Ma vie est bien pénible. Personne ne m'aime, je suis le ver de terre.
 
Je ne suis pas beau, il est vrai mais est-ce une raison pour hurler de dégoût, lorsque non loin de vous, j'apparais? Vos cris me font si mal au coeur que je m'efforce de rester caché afin de ne point vous offusquer. Mon existence en sous-sol est austère et mes jours tellement tristes, qu'à chaque averse, je sors noyer ma peine dans les flaques du sentier. Votre jardin est ma demeure mais je ne m'y sens à l'aise que camouflé, loin de vos regards épouvantés. Il me serait si agréable, qu'à l'image du papillon, de la coccinelle ou de la libellule, vous me remarquiez.
Hélas, je ne sais que ramper. Est-ce pour cette raison que vous me rejetez?
Sous les pierres, je rève en secret de votre regard admiratif, de votre main tendue, de votre sourire reconnaissant de me voir habiter à vos côtés.
Madame, afin que vous compreniez tous mes désirs, ce matin, je m'offre à vous malgré le beau temps. Mon teint n'en sera que plus beau, mon corps plus élégant.
 
Vous avez traversé le jardin, sans même m'apercevoir.
On ne remarque pas un ver de terre qui sèche au soleil...




Écrit par Hollynx   |     |   |   5 passage(s)

Commentaires

Multiplication Tous les gosses savent que, lorsqu'on coupe un ver de terre en deux, on en obtient ... deux autres (on disait que). Que se passerait-il si (pure hypothèse) on découpait à nouveau chaque moitié en deux, et ainsi de suite? Faudrait-il en arriver à des lombrics monocellulaires ? Vision d'apocalypse d'une Terre (voir Post précédent) peuplée de moitiés de moitiés de billions de vers de terre.
Cela n'enlève rien au charme de ta poésie, Hollynx.

Écrit par : koogar | 13/10/2003

coucou Salut Joelle c Vivi pas mal ton site félicitation le mien est remis a jour a + bisous...

Écrit par : Vivi | 14/10/2003

Votre obligé Merci, Hollynx, de cette marque de sympathie.

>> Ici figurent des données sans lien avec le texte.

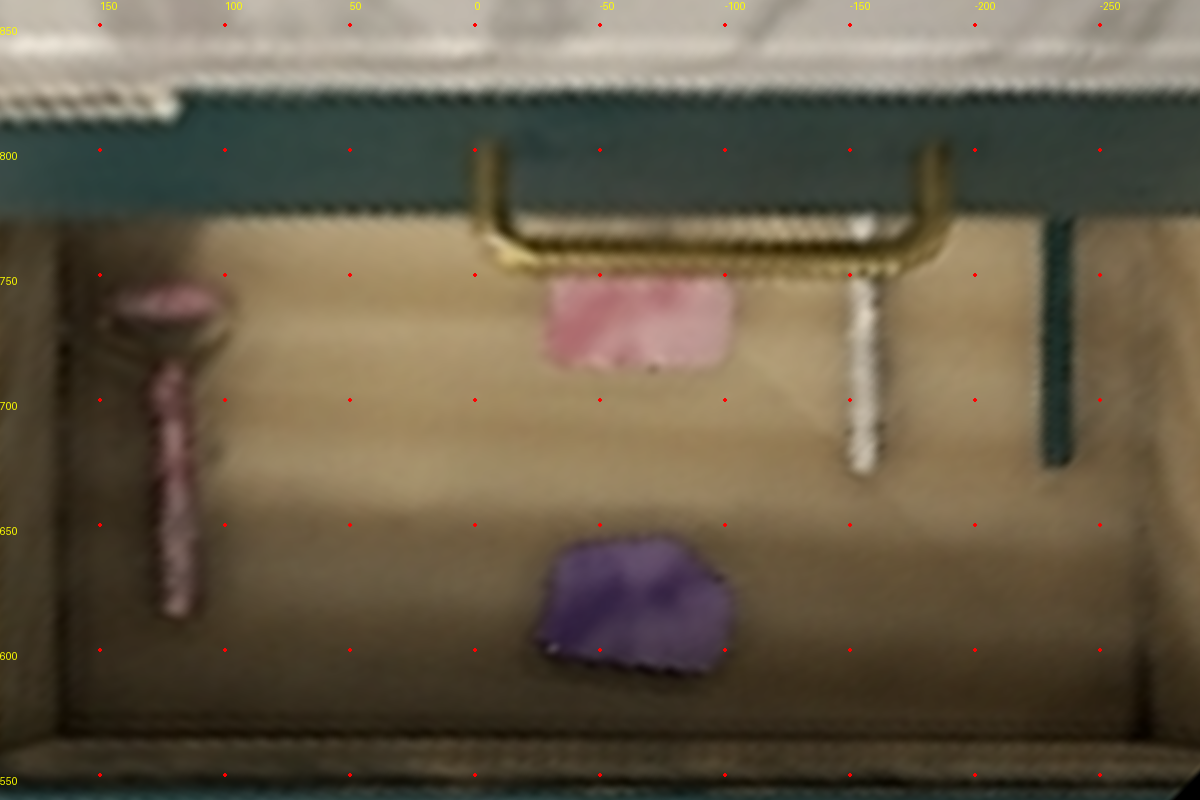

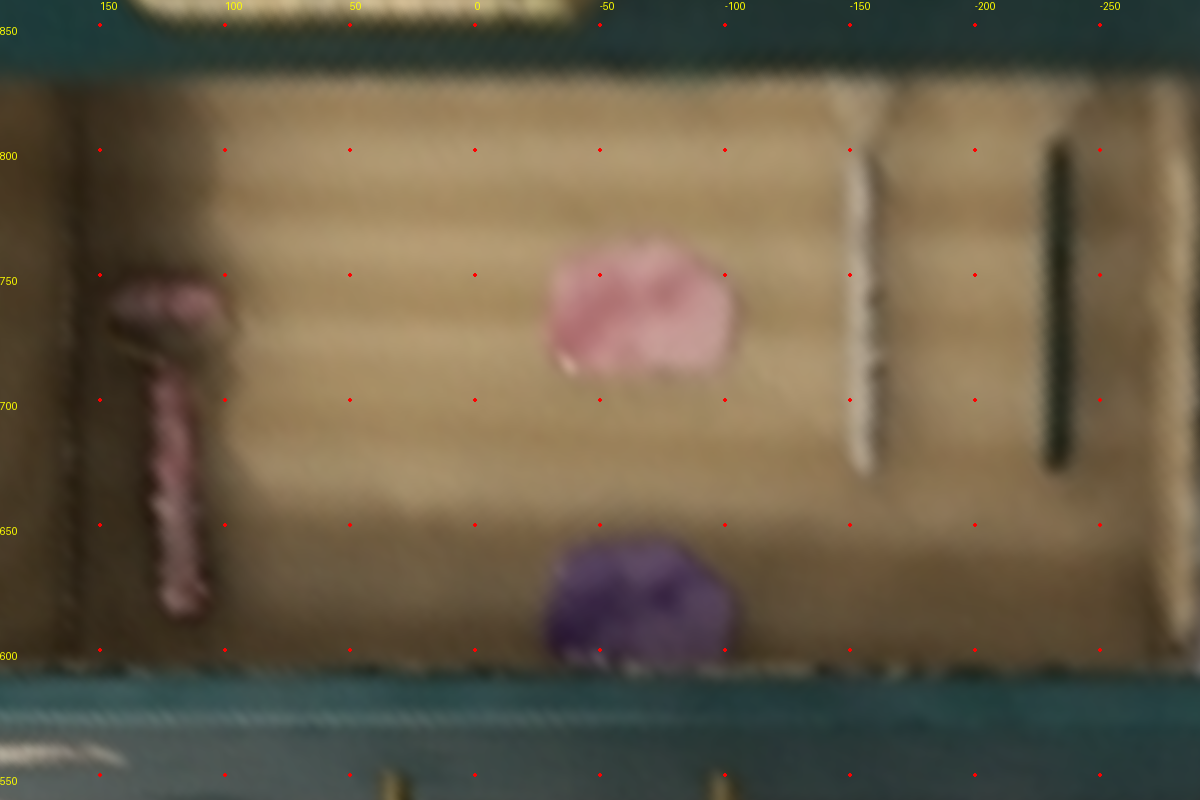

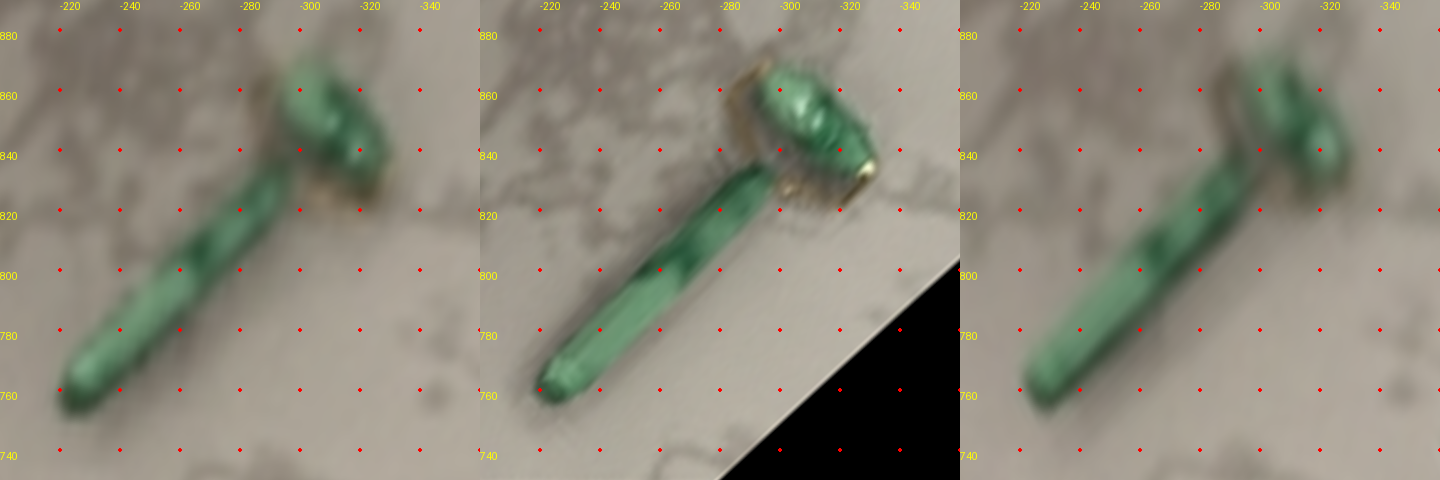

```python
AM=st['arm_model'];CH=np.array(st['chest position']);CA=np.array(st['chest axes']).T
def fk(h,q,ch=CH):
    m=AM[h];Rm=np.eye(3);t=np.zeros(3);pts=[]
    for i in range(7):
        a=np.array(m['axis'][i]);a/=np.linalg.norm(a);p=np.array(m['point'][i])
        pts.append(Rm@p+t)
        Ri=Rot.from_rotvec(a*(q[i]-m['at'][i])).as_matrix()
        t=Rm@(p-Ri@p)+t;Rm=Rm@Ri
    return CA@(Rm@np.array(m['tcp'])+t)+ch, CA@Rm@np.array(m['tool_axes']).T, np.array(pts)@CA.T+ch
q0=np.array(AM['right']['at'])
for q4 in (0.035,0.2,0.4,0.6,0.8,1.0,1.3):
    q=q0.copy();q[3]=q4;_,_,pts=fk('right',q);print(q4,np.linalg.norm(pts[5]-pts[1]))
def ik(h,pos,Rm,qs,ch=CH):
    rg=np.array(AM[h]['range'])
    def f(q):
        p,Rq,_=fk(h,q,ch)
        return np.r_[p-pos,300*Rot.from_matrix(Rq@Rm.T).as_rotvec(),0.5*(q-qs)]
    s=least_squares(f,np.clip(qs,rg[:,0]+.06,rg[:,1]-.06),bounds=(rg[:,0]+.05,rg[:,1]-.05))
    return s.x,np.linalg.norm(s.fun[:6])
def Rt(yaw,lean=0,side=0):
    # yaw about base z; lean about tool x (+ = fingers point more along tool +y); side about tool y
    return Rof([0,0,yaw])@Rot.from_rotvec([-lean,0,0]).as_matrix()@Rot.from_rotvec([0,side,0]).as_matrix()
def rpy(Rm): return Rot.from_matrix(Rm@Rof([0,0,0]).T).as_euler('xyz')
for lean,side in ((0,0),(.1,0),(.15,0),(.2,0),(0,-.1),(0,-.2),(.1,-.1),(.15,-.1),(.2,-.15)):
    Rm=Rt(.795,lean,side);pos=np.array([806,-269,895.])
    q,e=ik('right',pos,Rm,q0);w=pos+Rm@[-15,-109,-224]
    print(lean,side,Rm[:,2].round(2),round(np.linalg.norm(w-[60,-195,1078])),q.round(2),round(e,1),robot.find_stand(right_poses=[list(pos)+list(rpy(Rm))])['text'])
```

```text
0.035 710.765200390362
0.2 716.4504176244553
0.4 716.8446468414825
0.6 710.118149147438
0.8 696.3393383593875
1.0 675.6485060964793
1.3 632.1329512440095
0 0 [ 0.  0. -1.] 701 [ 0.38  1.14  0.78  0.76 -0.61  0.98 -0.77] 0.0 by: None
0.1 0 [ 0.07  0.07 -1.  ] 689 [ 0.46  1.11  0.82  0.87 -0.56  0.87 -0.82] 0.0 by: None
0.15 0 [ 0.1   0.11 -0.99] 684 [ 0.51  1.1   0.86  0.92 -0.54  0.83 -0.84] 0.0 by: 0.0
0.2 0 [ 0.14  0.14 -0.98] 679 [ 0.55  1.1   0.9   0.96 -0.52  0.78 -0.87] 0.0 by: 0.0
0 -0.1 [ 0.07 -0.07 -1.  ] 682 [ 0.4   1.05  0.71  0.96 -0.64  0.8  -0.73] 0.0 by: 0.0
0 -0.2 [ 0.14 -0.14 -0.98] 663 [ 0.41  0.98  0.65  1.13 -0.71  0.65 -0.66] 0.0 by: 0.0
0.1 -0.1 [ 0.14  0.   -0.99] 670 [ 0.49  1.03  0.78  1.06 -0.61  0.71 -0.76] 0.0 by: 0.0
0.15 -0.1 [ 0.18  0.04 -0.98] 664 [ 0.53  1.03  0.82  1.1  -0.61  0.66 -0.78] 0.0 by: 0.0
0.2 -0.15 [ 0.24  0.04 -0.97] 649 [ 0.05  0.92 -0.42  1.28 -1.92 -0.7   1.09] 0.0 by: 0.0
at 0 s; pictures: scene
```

Écrit par : koogar | 15/10/2003

T'as d'beaux yeux, tu sais ! Bravo pour tes images.
Bientôt avec un lien ?

Écrit par : koogar | 15/10/2003

Le mythe de l'androgyne Pour prendre le revers de la proposition théorique de Koogar, je voudrais rappeler le mythe de l'androgyne tel qu'il figure dans le Banquet de Platon (ce qui n'est, au fond, qu'une extension en sens inverse de la théorie de Koogar). Je n'ai pas le courage de rappeler ce mythe, bien connu de tous, selon lequel l'homme et la femme dériveraient d'un être unique, l'androgyne, porteur de l'un et l'autre sexe. A l'opposé de la vision apocalyptique d'une inlassable succession de scissions de vers de terre (qui aboutit au domaine de l'INFRA : c'est de la micro-biologie), correspond sans doute un mythe chargé positivement (du domaine du GIGA : c'est de la macro-biologie) en vertu duquel existerait un état primordial, lieu de la totalité originelle, où il n'existerait qu'un seul ver de terre. D'une taille imposante, indicible, à laquelle l'humain n'a pas accès (le tout ne peut se penser car l'esprit ne peut penser le non-subsumable). Et tous les vers de terre ne seraient que les fragments éparpillés d'un ver de terre primordial, inaccessible, réduit à l'éclatement au terme d'une série de scissions. Est-ce parce qu'il est connoté si négativement que le ver de terre n'est pensé qu'en termes de morcellements, et non d'unité ?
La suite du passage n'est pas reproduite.